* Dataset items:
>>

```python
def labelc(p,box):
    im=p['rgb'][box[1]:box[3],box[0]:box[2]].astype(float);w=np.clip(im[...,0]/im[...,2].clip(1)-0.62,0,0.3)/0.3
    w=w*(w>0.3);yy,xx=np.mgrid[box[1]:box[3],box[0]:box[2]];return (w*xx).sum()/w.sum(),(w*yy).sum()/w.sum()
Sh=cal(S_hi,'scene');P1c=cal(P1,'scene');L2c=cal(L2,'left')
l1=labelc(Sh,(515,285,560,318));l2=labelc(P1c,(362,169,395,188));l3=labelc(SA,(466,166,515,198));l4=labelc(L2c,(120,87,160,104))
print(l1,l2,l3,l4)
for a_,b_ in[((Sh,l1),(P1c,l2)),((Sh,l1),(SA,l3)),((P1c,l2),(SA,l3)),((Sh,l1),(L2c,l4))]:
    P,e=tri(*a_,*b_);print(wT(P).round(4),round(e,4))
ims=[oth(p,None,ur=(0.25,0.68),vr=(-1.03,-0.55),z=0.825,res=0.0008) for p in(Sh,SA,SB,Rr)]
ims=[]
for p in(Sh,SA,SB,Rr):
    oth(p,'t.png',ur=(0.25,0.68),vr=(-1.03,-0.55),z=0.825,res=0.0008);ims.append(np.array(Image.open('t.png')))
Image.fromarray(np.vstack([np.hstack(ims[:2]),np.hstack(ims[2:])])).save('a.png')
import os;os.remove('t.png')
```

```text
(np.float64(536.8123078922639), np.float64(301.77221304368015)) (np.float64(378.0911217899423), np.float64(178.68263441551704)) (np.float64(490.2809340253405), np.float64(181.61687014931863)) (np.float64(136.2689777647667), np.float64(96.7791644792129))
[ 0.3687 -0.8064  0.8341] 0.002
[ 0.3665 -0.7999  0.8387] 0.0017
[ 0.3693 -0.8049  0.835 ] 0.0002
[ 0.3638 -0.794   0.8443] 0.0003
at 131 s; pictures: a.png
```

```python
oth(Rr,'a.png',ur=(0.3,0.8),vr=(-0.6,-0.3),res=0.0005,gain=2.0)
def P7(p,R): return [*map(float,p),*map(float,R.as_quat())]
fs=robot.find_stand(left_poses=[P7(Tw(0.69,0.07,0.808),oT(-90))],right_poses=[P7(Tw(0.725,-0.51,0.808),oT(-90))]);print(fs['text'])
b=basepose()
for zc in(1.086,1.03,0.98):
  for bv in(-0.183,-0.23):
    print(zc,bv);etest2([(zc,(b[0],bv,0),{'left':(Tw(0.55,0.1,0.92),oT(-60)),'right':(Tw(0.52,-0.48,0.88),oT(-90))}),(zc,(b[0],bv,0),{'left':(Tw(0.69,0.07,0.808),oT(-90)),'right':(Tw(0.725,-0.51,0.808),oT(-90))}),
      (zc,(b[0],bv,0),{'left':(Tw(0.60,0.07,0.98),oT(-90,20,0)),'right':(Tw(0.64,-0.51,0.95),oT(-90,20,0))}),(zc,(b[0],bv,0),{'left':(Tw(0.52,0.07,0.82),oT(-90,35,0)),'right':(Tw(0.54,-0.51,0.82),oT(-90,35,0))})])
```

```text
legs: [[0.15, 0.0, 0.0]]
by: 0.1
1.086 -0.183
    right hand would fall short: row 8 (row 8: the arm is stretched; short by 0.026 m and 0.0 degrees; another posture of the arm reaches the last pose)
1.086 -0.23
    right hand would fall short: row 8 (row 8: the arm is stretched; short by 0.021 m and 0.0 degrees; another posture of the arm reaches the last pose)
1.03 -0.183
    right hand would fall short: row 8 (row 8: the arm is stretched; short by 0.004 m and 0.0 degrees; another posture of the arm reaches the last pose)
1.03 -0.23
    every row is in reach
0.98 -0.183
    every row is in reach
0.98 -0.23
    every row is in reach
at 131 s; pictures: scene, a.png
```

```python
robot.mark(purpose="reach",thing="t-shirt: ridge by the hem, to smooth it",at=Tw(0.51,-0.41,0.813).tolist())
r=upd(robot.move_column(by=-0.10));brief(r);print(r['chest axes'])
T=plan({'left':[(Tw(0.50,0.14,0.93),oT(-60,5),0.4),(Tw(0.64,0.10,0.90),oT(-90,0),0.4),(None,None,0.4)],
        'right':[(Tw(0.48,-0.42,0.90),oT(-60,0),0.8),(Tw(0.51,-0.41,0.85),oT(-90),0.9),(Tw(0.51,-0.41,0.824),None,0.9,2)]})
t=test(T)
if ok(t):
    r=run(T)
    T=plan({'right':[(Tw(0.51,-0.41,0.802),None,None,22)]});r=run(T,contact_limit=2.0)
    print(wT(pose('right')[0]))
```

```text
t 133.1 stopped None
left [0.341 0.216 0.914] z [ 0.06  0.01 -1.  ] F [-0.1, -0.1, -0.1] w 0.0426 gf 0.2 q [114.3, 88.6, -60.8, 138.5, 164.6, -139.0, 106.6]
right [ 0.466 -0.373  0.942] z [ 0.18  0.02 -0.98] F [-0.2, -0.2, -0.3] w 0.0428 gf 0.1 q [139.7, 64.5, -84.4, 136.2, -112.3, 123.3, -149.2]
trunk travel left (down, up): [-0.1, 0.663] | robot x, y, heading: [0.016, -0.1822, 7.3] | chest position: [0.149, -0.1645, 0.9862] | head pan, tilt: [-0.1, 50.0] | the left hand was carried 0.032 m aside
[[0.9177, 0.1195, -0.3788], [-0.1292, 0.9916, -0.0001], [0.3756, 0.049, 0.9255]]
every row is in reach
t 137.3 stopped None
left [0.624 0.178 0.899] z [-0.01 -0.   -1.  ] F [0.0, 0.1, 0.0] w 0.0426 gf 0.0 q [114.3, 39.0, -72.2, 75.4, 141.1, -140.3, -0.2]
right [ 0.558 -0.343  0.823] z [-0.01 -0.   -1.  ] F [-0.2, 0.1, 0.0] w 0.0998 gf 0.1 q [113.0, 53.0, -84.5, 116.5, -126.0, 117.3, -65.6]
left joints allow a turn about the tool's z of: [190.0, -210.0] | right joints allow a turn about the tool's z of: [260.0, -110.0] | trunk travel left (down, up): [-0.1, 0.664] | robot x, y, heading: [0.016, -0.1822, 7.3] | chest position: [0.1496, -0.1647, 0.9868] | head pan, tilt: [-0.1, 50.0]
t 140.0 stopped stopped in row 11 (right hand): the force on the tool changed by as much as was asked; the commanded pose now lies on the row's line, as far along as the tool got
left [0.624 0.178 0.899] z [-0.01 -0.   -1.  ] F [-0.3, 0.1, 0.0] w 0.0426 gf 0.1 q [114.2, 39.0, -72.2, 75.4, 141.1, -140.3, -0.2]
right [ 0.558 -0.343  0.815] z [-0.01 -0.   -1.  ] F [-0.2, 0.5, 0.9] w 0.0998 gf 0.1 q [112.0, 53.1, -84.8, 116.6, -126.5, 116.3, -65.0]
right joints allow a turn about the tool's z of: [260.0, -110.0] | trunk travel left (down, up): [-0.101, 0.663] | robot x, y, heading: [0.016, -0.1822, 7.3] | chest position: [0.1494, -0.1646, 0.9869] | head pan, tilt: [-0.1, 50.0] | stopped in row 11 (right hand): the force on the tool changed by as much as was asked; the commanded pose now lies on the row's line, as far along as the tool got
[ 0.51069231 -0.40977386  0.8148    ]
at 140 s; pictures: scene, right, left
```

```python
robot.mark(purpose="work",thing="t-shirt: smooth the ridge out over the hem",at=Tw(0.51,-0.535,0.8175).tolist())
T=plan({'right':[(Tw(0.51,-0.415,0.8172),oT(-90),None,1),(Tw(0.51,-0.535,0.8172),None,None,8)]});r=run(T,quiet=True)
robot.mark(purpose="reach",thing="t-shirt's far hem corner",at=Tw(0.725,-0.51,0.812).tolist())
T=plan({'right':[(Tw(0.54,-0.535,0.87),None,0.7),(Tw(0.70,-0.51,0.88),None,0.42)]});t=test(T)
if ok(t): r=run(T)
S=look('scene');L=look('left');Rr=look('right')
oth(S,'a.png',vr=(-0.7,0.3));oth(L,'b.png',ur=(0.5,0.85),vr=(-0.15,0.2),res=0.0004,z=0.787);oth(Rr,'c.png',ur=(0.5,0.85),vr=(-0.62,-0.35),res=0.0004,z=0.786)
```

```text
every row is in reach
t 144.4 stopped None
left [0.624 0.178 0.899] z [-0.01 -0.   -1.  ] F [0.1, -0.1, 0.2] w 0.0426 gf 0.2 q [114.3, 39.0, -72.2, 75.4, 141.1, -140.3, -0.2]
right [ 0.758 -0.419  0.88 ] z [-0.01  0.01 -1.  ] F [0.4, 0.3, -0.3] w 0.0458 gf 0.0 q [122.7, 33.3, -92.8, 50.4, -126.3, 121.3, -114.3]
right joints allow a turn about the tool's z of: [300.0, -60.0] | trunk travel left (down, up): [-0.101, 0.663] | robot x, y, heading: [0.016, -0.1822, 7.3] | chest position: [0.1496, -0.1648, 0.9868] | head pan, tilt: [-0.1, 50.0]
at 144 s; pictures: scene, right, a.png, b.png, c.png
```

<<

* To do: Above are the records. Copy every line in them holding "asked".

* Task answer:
t 140.0 stopped stopped in row 11 (right hand): the force on the tool changed by as much as was asked; the commanded pose now lies on the row's line, as far along as the tool got
right joints allow a turn about the tool's z of: [260.0, -110.0] | trunk travel left (down, up): [-0.101, 0.663] | robot x, y, heading: [0.016, -0.1822, 7.3] | chest position: [0.1494, -0.1646, 0.9869] | head pan, tilt: [-0.1, 50.0] | stopped in row 11 (right hand): the force on the tool changed by as much as was asked; the commanded pose now lies on the row's line, as far along as the tool got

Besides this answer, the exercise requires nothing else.